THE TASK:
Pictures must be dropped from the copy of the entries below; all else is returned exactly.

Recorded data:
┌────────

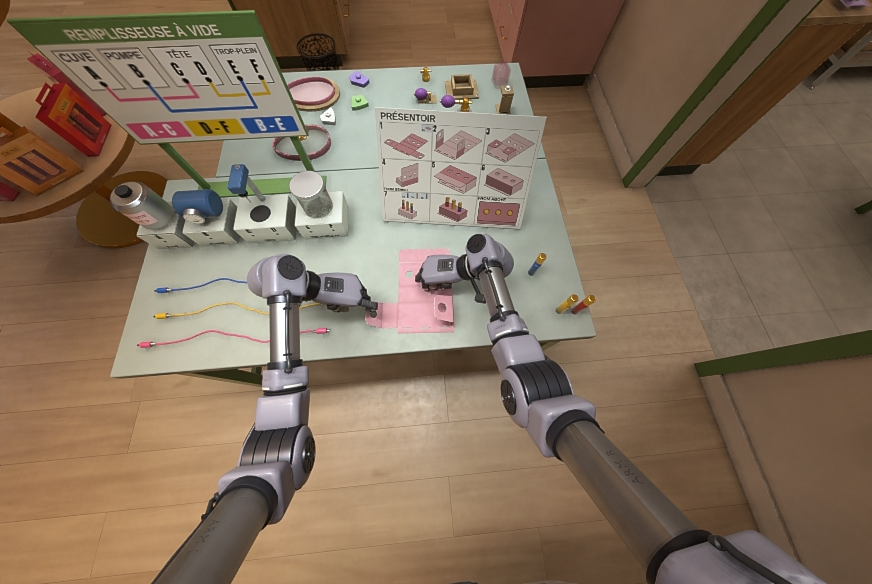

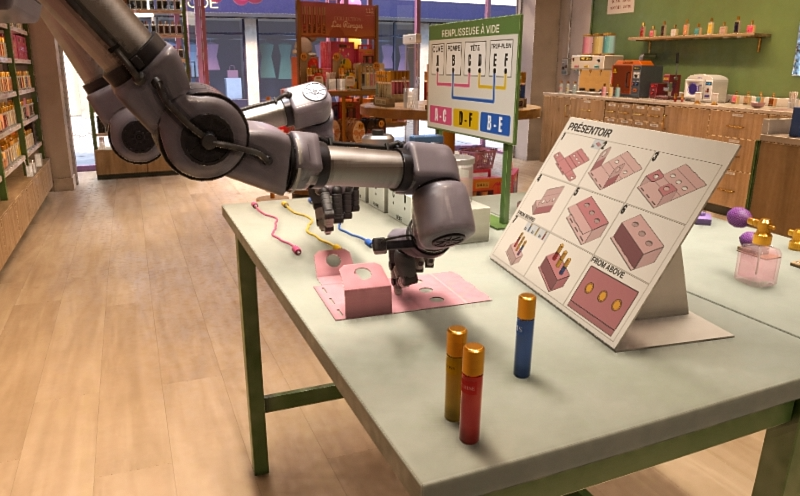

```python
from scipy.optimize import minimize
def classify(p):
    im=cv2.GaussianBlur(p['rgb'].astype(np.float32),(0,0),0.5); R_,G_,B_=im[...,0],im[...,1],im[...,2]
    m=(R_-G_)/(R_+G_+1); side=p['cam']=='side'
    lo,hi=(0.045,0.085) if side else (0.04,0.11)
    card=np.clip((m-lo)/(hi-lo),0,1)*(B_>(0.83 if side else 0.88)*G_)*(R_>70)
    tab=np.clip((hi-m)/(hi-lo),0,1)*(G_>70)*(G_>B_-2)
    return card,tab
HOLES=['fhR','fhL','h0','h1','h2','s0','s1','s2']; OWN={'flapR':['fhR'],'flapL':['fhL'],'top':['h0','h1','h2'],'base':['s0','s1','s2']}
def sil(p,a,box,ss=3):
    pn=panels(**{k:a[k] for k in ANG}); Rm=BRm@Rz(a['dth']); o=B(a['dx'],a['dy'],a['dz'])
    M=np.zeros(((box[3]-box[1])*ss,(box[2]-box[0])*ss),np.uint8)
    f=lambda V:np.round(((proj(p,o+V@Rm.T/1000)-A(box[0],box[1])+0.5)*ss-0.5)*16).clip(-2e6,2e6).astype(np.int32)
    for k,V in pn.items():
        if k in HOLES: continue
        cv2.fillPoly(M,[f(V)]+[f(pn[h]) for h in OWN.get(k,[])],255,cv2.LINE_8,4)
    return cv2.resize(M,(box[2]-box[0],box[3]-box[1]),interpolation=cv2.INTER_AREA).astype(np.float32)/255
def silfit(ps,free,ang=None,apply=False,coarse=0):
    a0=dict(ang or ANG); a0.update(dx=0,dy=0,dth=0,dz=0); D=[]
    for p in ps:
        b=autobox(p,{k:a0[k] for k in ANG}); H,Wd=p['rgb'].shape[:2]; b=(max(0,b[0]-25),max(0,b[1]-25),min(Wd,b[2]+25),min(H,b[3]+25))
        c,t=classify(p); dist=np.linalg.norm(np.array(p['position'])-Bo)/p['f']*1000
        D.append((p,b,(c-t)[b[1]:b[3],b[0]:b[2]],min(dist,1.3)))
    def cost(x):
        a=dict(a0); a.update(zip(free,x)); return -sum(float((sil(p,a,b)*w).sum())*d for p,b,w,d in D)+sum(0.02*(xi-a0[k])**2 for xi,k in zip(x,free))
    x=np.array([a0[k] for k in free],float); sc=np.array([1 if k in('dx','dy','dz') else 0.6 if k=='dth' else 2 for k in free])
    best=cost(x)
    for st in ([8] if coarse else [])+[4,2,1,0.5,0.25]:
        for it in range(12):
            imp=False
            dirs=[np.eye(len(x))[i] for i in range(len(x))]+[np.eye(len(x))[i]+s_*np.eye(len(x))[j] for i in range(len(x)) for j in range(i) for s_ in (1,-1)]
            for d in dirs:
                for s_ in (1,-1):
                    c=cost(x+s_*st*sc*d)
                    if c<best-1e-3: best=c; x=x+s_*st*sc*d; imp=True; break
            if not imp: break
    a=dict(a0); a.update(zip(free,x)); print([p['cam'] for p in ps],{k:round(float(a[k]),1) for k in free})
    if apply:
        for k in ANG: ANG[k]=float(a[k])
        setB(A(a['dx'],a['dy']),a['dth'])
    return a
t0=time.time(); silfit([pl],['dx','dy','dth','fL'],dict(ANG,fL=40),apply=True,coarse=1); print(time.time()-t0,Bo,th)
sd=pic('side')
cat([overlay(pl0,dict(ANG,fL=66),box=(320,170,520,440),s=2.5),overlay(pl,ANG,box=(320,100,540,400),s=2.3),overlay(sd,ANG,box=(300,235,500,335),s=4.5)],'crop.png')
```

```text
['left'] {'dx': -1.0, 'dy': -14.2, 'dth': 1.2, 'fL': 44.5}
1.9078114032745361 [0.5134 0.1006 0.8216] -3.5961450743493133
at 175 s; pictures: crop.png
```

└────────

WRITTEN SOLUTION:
```python
from scipy.optimize import minimize
def classify(p):
    im=cv2.GaussianBlur(p['rgb'].astype(np.float32),(0,0),0.5); R_,G_,B_=im[...,0],im[...,1],im[...,2]
    m=(R_-G_)/(R_+G_+1); side=p['cam']=='side'
    lo,hi=(0.045,0.085) if side else (0.04,0.11)
    card=np.clip((m-lo)/(hi-lo),0,1)*(B_>(0.83 if side else 0.88)*G_)*(R_>70)
    tab=np.clip((hi-m)/(hi-lo),0,1)*(G_>70)*(G_>B_-2)
    return card,tab
HOLES=['fhR','fhL','h0','h1','h2','s0','s1','s2']; OWN={'flapR':['fhR'],'flapL':['fhL'],'top':['h0','h1','h2'],'base':['s0','s1','s2']}
def sil(p,a,box,ss=3):
    pn=panels(**{k:a[k] for k in ANG}); Rm=BRm@Rz(a['dth']); o=B(a['dx'],a['dy'],a['dz'])
    M=np.zeros(((box[3]-box[1])*ss,(box[2]-box[0])*ss),np.uint8)
    f=lambda V:np.round(((proj(p,o+V@Rm.T/1000)-A(box[0],box[1])+0.5)*ss-0.5)*16).clip(-2e6,2e6).astype(np.int32)
    for k,V in pn.items():
        if k in HOLES: continue
        cv2.fillPoly(M,[f(V)]+[f(pn[h]) for h in OWN.get(k,[])],255,cv2.LINE_8,4)
    return cv2.resize(M,(box[2]-box[0],box[3]-box[1]),interpolation=cv2.INTER_AREA).astype(np.float32)/255
def silfit(ps,free,ang=None,apply=False,coarse=0):
    a0=dict(ang or ANG); a0.update(dx=0,dy=0,dth=0,dz=0); D=[]
    for p in ps:
        b=autobox(p,{k:a0[k] for k in ANG}); H,Wd=p['rgb'].shape[:2]; b=(max(0,b[0]-25),max(0,b[1]-25),min(Wd,b[2]+25),min(H,b[3]+25))
        c,t=classify(p); dist=np.linalg.norm(np.array(p['position'])-Bo)/p['f']*1000
        D.append((p,b,(c-t)[b[1]:b[3],b[0]:b[2]],min(dist,1.3)))
    def cost(x):
        a=dict(a0); a.update(zip(free,x)); return -sum(float((sil(p,a,b)*w).sum())*d for p,b,w,d in D)+sum(0.02*(xi-a0[k])**2 for xi,k in zip(x,free))
    x=np.array([a0[k] for k in free],float); sc=np.array([1 if k in('dx','dy','dz') else 0.6 if k=='dth' else 2 for k in free])
    best=cost(x)
    for st in ([8] if coarse else [])+[4,2,1,0.5,0.25]:
        for it in range(12):
            imp=False
            dirs=[np.eye(len(x))[i] for i in range(len(x))]+[np.eye(len(x))[i]+s_*np.eye(len(x))[j] for i in range(len(x)) for j in range(i) for s_ in (1,-1)]
            for d in dirs:
                for s_ in (1,-1):
                    c=cost(x+s_*st*sc*d)
                    if c<best-1e-3: best=c; x=x+s_*st*sc*d; imp=True; break
            if not imp: break
    a=dict(a0); a.update(zip(free,x)); print([p['cam'] for p in ps],{k:round(float(a[k]),1) for k in free})
    if apply:
        for k in ANG: ANG[k]=float(a[k])
        setB(A(a['dx'],a['dy']),a['dth'])
    return a
t0=time.time(); silfit([pl],['dx','dy','dth','fL'],dict(ANG,fL=40),apply=True,coarse=1); print(time.time()-t0,Bo,th)
sd=pic('side')
cat([overlay(pl0,dict(ANG,fL=66),box=(320,170,520,440),s=2.5),overlay(pl,ANG,box=(320,100,540,400),s=2.3),overlay(sd,ANG,box=(300,235,500,335),s=4.5)],'crop.png')
```

```text
['left'] {'dx': -1.0, 'dy': -14.2, 'dth': 1.2, 'fL': 44.5}
1.9078114032745361 [0.5134 0.1006 0.8216] -3.5961450743493133
at 175 s; pictures: crop.png
```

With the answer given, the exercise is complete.